A primeira indagação é entender quais as razões do ensino médio ser o foco da reforma educacional. Provavelmente pelos altos índices de reprovação e evasão e pelos resultados negativos nas avaliações feitas por meio do Índice de Desenvolvimento da Educação Básica (Ideb). A educação brasileira não dará um grande salto com pequenas transformações embora propostas com boas intenções. Todo o sistema educacional precisa ser novamente construído. Em primeiro lugar, precisamos entender que uma coisa é falar em tempo integral, outra em educação integral. Impor um tempo maior de permanência na escola sem novas motivações e atrativos será aumentar a tortura dos estudantes brasileiros.

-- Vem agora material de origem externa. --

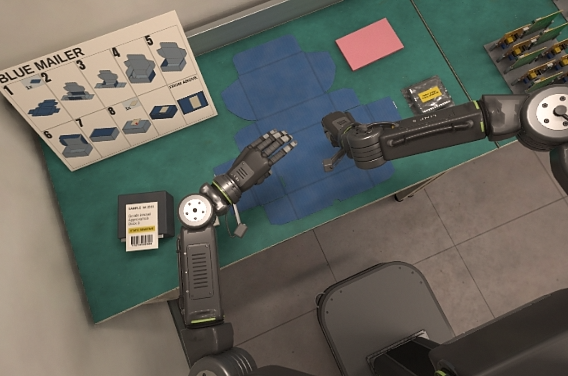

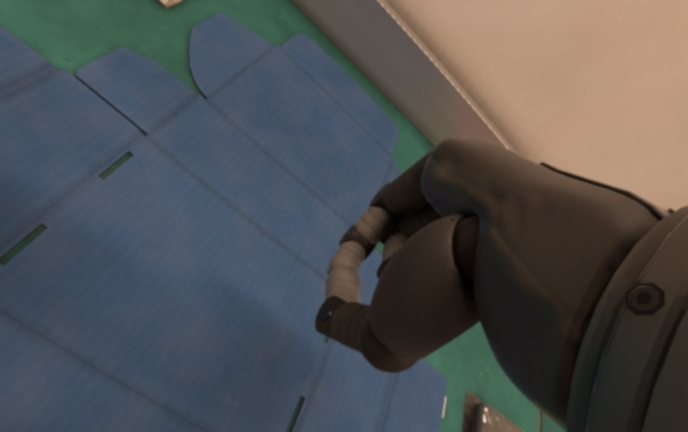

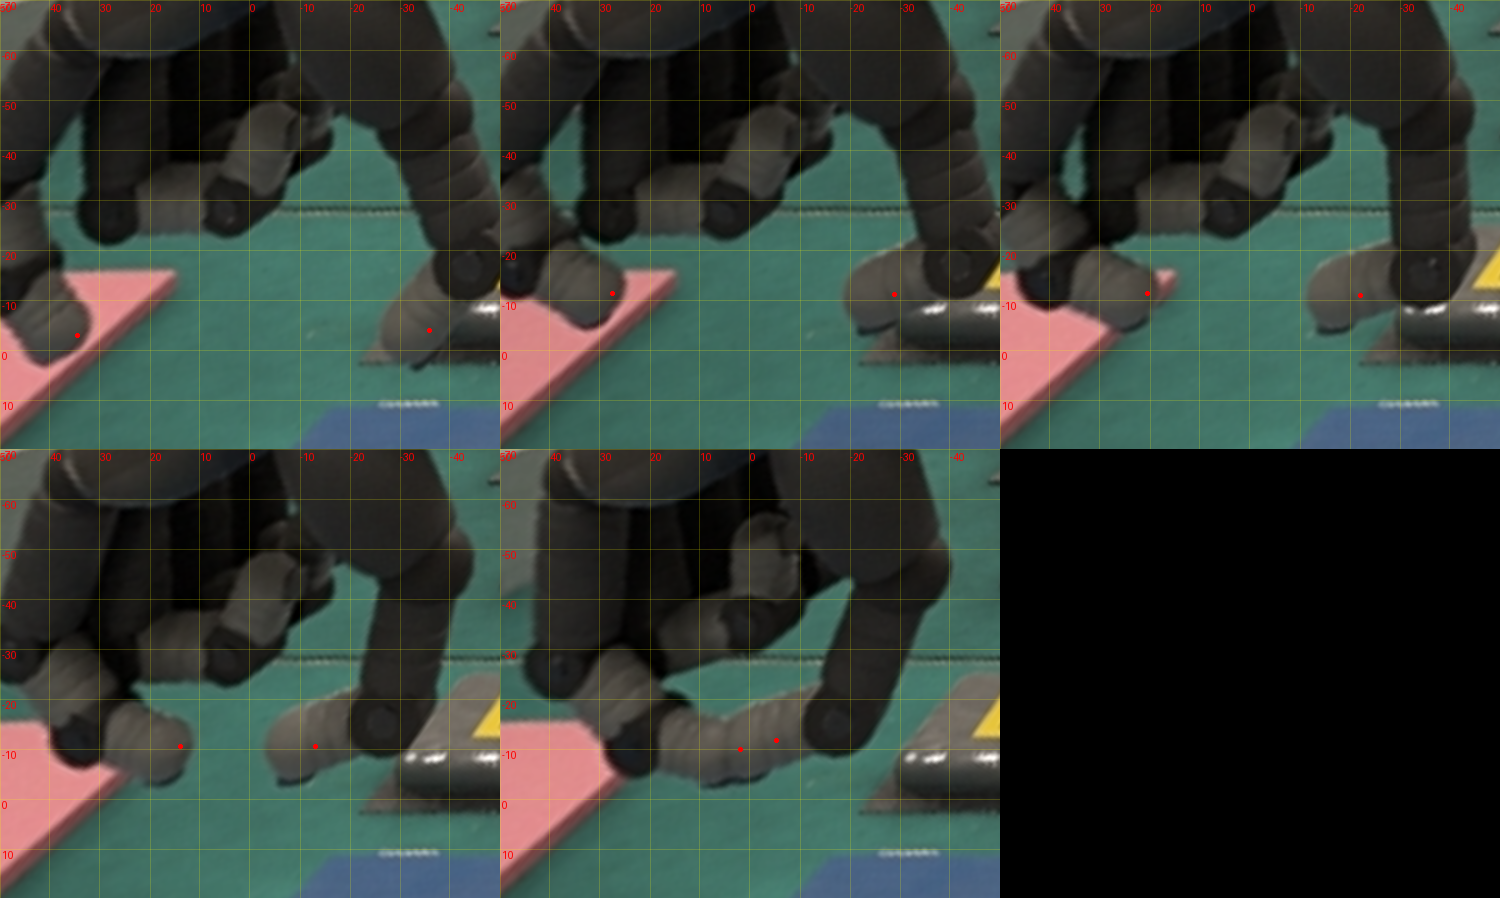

A educação integral implica dar uma formação virtuosa para o relacionamento entre os seres humanos, mais solidária, ética e justa, assim como um relacionamento consciente do ser humano com a natureza. É preparar o futuro adulto para exercer um protagonismo na sociedade e ter um trabalho que lhe proporcione uma vida digna. A velha pedagogia de aula expositiva deve ser sepultada. Como pregava Paulo Freire, o protagonismo motivado deve ser um elemento fundamental para a construção de um novo sistema de aprendizagem. A utilização inteligente dos recursos dos progressos das tecnologias de informação e comunicação devem ser priorizadas, assim como a educação à distância. A formação de novos professores deve ser revista. O “novo Professor” não será um mero depositário de conhecimento. Ele terá a capacidade de avaliar os potenciais e os problemas de cada estudante. Ele deve ser competente em identificar e mediar conflitos e ser um estimulador para o exercício do pensar e de estimular a crítica argumentada. Ele deve ser valorizado e estar na faixa salarial superior da carreira de servidor público. Devemos caminhar no sentido da gradual abolição das disciplinas. O enfoque deverá ser interdisciplinar e a aprendizagem ser feita por estudos temáticos e de resolução de problemas. A estética, as artes e a educação física deverão estar presentes no cotidiano escolar. O diálogo com a sociedade, que aproximara a escola do mundo real, deverá ser permanente. A infraestrutura e a arquitetura da escola deverá ser orientada para que ela seja um “espaço encantado” com a missão de formar seres humanos que possam construir um mundo realmente civilizado, sem injustiça social.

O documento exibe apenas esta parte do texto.